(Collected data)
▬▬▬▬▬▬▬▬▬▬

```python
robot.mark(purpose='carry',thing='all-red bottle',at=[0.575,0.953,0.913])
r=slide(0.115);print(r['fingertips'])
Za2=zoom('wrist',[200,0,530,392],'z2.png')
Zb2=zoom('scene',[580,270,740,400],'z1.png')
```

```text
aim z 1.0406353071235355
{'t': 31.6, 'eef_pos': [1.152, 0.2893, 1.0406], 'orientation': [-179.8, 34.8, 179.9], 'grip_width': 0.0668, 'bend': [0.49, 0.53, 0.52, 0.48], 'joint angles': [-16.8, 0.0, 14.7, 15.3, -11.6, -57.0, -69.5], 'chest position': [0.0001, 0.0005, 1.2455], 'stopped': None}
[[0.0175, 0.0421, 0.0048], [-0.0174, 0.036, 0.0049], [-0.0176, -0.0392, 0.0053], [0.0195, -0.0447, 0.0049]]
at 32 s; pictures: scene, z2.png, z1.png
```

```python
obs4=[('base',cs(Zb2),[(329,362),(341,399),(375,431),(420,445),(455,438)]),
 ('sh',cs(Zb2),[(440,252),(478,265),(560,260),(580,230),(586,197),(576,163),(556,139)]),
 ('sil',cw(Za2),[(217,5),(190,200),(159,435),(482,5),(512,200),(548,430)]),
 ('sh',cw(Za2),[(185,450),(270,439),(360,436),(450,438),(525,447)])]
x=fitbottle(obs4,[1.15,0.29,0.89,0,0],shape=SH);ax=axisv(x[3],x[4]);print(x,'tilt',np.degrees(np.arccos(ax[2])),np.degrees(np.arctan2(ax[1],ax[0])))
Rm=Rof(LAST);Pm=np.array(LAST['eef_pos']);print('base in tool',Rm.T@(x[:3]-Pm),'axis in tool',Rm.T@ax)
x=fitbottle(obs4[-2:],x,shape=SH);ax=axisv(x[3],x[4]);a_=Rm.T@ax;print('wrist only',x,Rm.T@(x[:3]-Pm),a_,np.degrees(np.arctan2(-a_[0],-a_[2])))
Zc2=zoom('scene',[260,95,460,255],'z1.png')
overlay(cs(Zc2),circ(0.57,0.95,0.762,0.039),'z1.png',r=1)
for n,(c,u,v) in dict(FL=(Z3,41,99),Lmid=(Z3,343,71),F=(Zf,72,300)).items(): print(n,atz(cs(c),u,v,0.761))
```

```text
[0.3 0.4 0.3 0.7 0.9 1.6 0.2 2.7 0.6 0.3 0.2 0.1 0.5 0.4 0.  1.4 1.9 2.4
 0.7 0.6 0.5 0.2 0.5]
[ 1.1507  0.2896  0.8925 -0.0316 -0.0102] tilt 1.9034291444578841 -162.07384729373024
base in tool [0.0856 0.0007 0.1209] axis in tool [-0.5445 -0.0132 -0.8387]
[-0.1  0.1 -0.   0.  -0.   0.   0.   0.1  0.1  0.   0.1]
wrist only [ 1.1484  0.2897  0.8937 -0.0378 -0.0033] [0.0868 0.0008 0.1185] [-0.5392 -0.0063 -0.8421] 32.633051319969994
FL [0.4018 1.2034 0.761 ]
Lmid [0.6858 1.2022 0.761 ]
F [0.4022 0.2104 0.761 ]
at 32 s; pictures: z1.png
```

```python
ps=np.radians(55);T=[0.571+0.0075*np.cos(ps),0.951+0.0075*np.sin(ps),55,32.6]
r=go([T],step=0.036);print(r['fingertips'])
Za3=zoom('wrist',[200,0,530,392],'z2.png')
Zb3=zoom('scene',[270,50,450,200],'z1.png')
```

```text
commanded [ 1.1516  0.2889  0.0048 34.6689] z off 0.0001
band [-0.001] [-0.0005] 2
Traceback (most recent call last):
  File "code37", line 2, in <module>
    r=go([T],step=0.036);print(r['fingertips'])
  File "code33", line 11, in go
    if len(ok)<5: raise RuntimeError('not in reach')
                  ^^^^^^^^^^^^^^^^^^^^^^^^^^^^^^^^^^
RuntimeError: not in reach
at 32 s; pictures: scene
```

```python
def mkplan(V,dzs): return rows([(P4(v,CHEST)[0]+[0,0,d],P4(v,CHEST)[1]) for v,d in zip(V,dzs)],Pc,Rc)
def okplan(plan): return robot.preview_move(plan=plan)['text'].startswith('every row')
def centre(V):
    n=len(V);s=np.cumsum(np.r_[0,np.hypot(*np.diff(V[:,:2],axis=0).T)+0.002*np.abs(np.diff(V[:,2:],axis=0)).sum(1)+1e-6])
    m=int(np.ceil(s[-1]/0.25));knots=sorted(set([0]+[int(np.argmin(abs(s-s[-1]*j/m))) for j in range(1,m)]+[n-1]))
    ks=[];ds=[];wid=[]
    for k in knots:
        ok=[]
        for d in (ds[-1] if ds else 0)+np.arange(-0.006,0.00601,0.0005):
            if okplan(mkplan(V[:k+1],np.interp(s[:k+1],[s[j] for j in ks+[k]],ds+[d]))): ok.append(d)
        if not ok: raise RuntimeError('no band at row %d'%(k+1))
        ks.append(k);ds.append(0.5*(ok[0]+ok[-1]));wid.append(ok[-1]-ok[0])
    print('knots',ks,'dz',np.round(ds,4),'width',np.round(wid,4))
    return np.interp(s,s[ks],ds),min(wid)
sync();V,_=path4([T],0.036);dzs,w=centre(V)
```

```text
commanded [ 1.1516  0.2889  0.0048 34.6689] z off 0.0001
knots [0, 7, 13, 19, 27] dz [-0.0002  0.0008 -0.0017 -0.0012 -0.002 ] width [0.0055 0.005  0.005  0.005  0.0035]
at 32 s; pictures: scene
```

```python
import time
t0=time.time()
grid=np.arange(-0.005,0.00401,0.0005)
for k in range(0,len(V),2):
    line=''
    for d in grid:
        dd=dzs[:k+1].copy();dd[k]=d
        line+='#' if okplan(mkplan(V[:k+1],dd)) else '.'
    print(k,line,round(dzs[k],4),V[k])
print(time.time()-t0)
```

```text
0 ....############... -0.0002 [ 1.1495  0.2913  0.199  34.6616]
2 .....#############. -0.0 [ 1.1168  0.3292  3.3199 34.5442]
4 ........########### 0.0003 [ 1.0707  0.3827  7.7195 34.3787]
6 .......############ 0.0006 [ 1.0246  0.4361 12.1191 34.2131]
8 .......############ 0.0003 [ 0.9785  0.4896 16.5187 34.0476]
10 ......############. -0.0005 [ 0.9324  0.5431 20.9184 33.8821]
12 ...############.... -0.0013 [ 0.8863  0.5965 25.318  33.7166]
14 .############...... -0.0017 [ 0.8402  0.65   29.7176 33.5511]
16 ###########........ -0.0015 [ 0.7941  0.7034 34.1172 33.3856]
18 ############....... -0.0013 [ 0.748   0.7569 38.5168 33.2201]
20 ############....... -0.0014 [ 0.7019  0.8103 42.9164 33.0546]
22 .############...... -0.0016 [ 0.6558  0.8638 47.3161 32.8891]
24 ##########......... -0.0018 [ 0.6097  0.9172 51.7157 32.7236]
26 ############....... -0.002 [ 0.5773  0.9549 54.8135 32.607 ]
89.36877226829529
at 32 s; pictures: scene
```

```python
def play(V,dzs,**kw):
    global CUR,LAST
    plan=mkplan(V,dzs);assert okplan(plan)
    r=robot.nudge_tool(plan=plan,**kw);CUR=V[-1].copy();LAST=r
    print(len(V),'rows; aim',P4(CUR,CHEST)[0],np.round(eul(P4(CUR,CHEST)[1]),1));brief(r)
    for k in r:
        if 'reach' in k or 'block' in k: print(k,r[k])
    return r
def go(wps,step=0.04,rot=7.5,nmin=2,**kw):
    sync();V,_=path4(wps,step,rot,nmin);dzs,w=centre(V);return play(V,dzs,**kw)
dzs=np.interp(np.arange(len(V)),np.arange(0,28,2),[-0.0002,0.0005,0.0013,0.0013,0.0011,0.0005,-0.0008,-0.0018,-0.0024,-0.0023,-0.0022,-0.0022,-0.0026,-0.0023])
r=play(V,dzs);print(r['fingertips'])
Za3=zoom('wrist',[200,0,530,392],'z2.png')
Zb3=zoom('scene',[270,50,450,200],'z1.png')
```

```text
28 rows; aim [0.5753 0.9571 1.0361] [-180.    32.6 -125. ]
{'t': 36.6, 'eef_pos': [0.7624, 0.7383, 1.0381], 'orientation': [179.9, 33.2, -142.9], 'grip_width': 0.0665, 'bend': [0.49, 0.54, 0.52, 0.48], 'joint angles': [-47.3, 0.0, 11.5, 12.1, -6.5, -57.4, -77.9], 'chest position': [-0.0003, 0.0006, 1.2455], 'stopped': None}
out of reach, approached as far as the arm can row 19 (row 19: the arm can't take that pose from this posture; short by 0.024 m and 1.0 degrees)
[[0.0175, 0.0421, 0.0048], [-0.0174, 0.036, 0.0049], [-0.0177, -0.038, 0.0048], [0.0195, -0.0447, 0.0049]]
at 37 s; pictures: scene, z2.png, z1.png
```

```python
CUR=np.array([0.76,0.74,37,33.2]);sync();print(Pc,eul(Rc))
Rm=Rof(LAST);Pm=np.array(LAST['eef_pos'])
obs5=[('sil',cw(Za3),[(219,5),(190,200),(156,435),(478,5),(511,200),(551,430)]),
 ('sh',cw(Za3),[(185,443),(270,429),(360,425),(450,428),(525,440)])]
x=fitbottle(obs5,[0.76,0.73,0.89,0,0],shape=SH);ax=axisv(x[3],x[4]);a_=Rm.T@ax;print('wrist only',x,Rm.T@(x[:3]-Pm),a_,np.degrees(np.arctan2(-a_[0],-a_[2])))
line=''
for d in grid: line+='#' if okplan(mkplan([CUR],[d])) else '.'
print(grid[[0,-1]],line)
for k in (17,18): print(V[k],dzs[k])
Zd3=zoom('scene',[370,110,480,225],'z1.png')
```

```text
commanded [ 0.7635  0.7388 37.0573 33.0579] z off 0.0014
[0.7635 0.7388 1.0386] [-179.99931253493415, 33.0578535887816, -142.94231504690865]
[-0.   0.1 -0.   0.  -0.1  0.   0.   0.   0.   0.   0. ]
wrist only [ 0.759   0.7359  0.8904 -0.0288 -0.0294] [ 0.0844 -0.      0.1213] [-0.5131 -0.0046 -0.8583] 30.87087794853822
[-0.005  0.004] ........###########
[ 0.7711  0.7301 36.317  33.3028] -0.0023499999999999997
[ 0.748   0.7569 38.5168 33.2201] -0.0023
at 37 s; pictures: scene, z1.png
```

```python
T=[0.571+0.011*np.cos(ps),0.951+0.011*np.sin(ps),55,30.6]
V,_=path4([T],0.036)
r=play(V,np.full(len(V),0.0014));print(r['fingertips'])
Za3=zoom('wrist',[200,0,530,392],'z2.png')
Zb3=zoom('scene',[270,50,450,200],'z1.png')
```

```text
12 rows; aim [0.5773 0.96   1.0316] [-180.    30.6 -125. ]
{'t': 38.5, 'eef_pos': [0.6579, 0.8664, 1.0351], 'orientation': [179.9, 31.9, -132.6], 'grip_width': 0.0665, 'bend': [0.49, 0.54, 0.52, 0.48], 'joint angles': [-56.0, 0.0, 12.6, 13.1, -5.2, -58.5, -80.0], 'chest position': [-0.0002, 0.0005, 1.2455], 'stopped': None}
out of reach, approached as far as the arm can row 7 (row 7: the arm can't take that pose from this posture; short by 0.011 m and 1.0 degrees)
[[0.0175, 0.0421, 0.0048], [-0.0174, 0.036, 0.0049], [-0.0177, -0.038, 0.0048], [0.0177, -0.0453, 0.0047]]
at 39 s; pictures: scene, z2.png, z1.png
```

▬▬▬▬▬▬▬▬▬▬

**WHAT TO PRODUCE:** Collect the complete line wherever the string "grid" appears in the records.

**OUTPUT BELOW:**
grid=np.arange(-0.005,0.00401,0.0005)
    for d in grid:
for d in grid: line+='#' if okplan(mkplan([CUR],[d])) else '.'
print(grid[[0,-1]],line)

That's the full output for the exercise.